A mid-rule action may refer to the components preceding it using
$n
, but it may not refer to subsequent components because
it is run before they are parsed.
The mid-rule action itself counts as one of the components of the rule.
This makes a difference when there is another action later in the same rule
(and usually there is another at the end): you have to count the actions
along with the symbols when working out which number n to use in
$n
.
The mid-rule action can also have a semantic value. The action can set
its value with an assignment to $$
, and actions later in the rule
can refer to the value using $n
. Since there is no symbol
to name the action, there is no way to declare a data type for the value
in advance, so you must use the `$<...>' construct to specify a
data type each time you refer to this value.
There is no way to set the value of the entire rule with a mid-rule
action, because assignments to $$
do not have that effect. The
only way to set the value for the entire rule is with an ordinary action
at the end of the rule.
Here is an example from a hypothetical compiler, handling a let
statement that looks like `let (variable) statement' and
serves to create a variable named variable temporarily for the
duration of statement. To parse this construct, we must put
variable into the symbol table while statement is parsed, then
remove it afterward. Here is how it is done:
stmt: LET '(' var ')' { $<context>$ = push_context (); declare_variable ($3); } stmt { $$ = $6; pop_context ($<context>5); } |
As soon as `let (variable)' has been recognized, the first
action is run. It saves a copy of the current semantic context (the
list of accessible variables) as its semantic value, using alternative
context
in the data-type union. Then it calls
declare_variable
to add the new variable to that list. Once the
first action is finished, the embedded statement stmt
can be
parsed. Note that the mid-rule action is component number 5, so the
`stmt' is component number 6.
After the embedded statement is parsed, its semantic value becomes the
value of the entire let
-statement. Then the semantic value from the
earlier action is used to restore the prior list of variables. This
removes the temporary let
-variable from the list so that it won't
appear to exist while the rest of the program is parsed.
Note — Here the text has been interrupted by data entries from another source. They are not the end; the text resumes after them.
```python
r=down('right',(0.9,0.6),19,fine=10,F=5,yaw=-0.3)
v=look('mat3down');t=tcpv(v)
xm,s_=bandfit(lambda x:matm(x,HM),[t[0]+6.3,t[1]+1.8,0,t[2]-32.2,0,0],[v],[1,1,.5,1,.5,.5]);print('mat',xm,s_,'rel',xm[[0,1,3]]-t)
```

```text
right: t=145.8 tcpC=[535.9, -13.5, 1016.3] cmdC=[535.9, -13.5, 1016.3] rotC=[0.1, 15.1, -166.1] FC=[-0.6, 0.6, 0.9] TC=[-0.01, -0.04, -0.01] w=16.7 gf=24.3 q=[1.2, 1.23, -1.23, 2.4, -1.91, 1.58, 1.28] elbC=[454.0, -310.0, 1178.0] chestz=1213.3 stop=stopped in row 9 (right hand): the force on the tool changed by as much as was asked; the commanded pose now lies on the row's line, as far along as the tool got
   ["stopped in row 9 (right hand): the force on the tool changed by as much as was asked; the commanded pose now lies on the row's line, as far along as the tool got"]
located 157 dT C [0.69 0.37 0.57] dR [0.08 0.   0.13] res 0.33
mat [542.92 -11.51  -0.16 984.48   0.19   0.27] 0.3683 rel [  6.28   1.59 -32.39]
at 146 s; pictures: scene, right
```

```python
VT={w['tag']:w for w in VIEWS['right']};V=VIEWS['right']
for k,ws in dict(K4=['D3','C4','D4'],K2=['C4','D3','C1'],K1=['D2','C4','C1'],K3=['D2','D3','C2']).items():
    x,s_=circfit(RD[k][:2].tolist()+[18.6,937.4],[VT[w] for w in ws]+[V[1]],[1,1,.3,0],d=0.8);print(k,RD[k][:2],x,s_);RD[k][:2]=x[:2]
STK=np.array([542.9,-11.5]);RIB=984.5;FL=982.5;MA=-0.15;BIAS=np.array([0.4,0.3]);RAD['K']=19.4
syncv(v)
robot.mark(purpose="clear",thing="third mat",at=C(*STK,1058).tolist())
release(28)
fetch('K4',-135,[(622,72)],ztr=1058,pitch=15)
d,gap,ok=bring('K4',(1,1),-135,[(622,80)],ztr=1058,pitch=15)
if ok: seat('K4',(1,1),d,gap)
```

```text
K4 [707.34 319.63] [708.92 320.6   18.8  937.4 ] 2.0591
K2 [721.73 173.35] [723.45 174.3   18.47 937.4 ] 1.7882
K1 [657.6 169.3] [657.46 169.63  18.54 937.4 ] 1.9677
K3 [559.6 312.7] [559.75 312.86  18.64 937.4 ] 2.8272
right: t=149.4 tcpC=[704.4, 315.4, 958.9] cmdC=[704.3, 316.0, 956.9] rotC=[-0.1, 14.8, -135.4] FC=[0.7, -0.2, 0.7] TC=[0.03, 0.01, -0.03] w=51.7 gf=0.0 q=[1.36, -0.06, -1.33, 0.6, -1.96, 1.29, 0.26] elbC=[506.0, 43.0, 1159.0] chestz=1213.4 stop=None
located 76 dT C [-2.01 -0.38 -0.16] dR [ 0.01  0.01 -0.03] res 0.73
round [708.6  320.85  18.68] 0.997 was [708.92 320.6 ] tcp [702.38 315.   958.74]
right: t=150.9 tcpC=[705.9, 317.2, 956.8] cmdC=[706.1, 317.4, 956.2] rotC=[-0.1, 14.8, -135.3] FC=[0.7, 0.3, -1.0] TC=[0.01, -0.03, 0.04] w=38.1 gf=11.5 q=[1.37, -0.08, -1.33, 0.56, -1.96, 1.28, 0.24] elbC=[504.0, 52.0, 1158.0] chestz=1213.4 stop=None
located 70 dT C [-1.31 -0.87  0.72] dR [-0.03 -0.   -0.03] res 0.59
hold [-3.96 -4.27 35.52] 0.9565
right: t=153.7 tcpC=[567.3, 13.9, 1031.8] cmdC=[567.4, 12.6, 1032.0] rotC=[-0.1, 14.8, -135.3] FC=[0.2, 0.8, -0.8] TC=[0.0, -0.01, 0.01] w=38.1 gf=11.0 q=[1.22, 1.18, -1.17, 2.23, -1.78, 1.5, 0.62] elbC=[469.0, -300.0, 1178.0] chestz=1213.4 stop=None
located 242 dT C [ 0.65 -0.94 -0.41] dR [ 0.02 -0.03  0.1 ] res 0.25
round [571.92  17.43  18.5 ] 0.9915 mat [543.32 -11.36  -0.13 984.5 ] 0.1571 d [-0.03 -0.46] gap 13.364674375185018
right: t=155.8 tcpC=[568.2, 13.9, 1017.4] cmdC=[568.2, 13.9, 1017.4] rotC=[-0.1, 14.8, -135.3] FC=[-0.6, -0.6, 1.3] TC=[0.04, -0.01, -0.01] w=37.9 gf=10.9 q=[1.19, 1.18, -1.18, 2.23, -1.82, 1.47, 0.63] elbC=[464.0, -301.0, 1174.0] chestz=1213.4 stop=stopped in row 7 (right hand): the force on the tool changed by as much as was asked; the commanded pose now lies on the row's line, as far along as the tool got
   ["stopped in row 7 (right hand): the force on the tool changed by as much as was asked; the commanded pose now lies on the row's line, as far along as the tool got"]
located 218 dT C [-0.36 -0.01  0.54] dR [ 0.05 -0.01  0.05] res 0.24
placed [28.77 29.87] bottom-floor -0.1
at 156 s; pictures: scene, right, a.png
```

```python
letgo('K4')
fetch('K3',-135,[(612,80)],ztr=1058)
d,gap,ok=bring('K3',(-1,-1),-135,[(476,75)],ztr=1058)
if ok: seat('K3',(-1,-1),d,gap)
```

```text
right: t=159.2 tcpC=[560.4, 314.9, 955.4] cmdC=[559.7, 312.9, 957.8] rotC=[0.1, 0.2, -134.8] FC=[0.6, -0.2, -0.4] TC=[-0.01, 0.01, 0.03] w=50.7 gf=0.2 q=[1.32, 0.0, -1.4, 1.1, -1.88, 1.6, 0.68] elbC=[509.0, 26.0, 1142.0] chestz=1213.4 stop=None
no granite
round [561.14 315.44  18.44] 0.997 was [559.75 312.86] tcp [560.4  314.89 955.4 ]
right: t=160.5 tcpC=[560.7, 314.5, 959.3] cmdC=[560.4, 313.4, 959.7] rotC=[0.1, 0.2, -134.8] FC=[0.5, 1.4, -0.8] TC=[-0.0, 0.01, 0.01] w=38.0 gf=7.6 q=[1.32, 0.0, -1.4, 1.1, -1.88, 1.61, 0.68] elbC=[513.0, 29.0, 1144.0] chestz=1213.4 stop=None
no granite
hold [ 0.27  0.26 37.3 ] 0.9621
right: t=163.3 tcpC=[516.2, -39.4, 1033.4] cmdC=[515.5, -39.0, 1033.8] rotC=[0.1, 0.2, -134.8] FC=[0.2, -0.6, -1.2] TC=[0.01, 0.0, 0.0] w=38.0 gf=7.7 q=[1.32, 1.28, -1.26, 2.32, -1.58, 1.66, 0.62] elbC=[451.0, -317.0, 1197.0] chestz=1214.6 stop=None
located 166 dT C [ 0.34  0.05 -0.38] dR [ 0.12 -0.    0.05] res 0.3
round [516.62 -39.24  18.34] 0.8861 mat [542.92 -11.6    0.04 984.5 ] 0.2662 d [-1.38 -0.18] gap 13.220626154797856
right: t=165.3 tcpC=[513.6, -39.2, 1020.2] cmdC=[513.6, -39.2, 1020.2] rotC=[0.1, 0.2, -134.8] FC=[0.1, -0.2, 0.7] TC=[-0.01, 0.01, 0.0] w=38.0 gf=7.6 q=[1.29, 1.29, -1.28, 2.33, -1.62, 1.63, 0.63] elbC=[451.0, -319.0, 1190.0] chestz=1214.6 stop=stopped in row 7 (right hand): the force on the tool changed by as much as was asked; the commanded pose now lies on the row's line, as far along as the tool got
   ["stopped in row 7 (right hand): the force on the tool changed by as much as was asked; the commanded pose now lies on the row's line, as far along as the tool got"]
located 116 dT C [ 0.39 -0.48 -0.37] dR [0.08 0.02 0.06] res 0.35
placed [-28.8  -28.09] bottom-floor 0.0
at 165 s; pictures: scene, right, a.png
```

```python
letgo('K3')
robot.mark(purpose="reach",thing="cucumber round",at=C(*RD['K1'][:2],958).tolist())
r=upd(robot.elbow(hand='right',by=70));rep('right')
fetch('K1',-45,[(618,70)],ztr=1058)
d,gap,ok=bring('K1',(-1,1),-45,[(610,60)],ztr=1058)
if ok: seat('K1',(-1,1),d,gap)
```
Taking action before a rule is completely recognized often leads to conflicts since the parser must commit to a parse in order to execute the action. For example, the following two rules, without mid-rule actions, can coexist in a working parser because the parser can shift the open-brace token and look at what follows before deciding whether there is a declaration or not:
compound: '{' declarations statements '}' | '{' statements '}' ; |
But when we add a mid-rule action as follows, the rules become nonfunctional:
compound: { prepare_for_local_variables (); } '{' declarations statements '}' | '{' statements '}' ; |
Now the parser is forced to decide whether to run the mid-rule action when it has read no farther than the open-brace. In other words, it must commit to using one rule or the other, without sufficient information to do it correctly. (The open-brace token is what is called the look-ahead token at this time, since the parser is still deciding what to do about it. See section Look-Ahead Tokens.)
You might think that you could correct the problem by putting identical actions into the two rules, like this:
compound: { prepare_for_local_variables (); } '{' declarations statements '}' | { prepare_for_local_variables (); } '{' statements '}' ; |
But this does not help, because Bison does not realize that the two actions are identical. (Bison never tries to understand the C code in an action.)
If the grammar is such that a declaration can be distinguished from a statement by the first token (which is true in C), then one solution which does work is to put the action after the open-brace, like this:
compound: '{' { prepare_for_local_variables (); } declarations statements '}' | '{' statements '}' ; |
Now the first token of the following declaration or statement, which would in any case tell Bison which rule to use, can still do so.
Another solution is to bury the action inside a nonterminal symbol which serves as a subroutine:
subroutine: /* empty */ { prepare_for_local_variables (); } ; compound: subroutine '{' declarations statements '}' | subroutine '{' statements '}' ; |
Now Bison can execute the action in the rule for subroutine
without
deciding which rule for compound
it will eventually use. Note that
the action is now at the end of its rule. Any mid-rule action can be
converted to an end-of-rule action in this way, and this is what Bison
actually does to implement mid-rule actions.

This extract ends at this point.